The anxious mind doesn't shut down at night. It keeps replaying the day, anticipating tomorrow. Meditation before sleep is the antidote — not because it silences the mind, but because it changes your relationship with it.

How to Practice Before Sleep
The technique is simple — and that's precisely why it works:
- Lie down in the most comfortable position
- Close your eyes and take 3 deep breaths — inhale through the nose, exhale through the mouth
- Scan your body mentally from feet to head, relaxing each part
- Bring your attention to your natural breath — without controlling it
- If thoughts arise, let them pass like clouds
There's no goal.
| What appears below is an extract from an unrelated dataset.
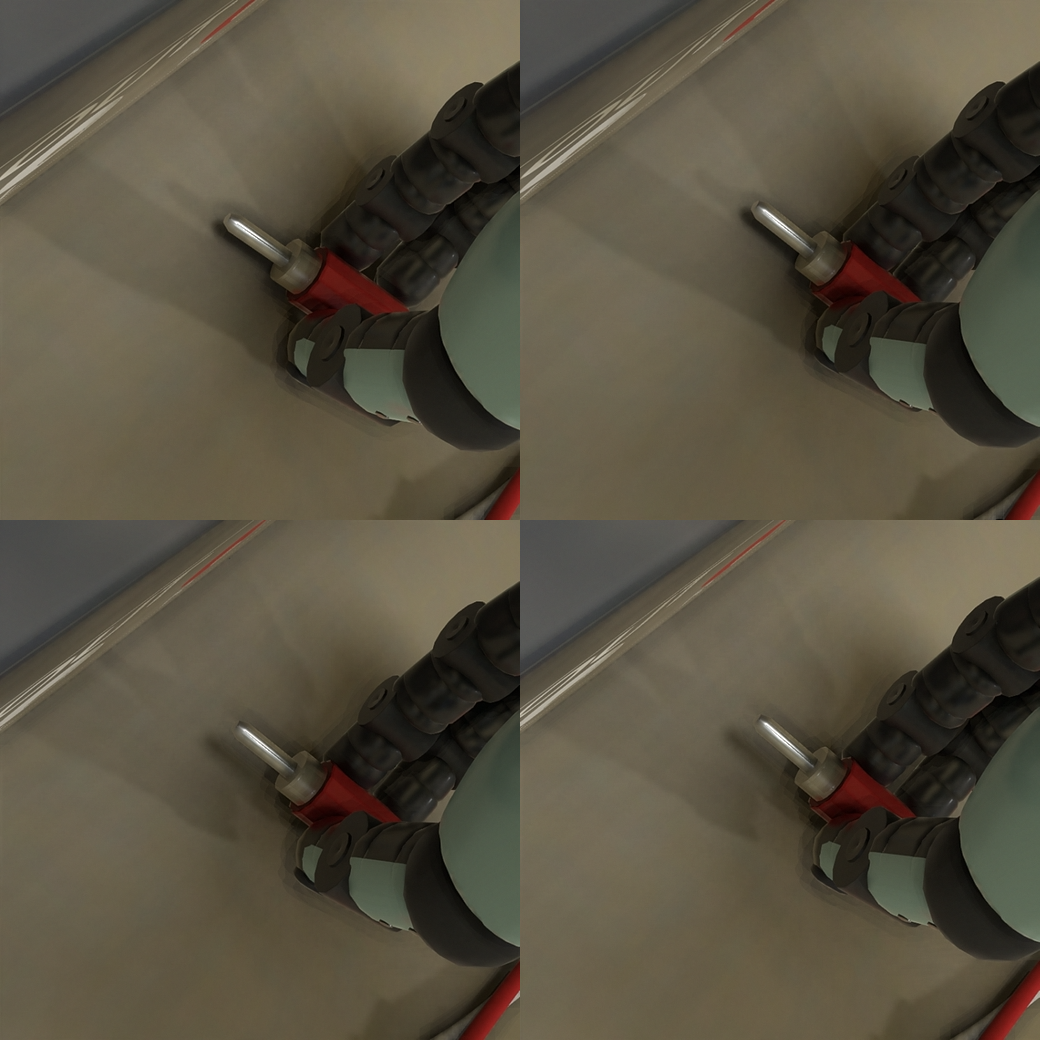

There's no "right" or "wrong." The simple act of observing already calms you.

What the Vedic Tradition Teaches About Sleep
In the Mandukya Upanisad, three states of experience are described: waking (jāgrat), dreaming (svapna), and deep sleep (suṣupti). Deep sleep is special — in it, all duality disappears. You experience peace without knowing it.
Meditation is the bridge between the agitation of waking and the peace of deep sleep. It trains the mind to let go — of control, worries, identities.
Why It Works
Studies show that meditation reduces cortisol, activates the parasympathetic nervous system, and increases melatonin production. But you don't need studies — just practice for a week and observe.
The mind that meditates before sleep wakes up differently: clearer, lighter, more present.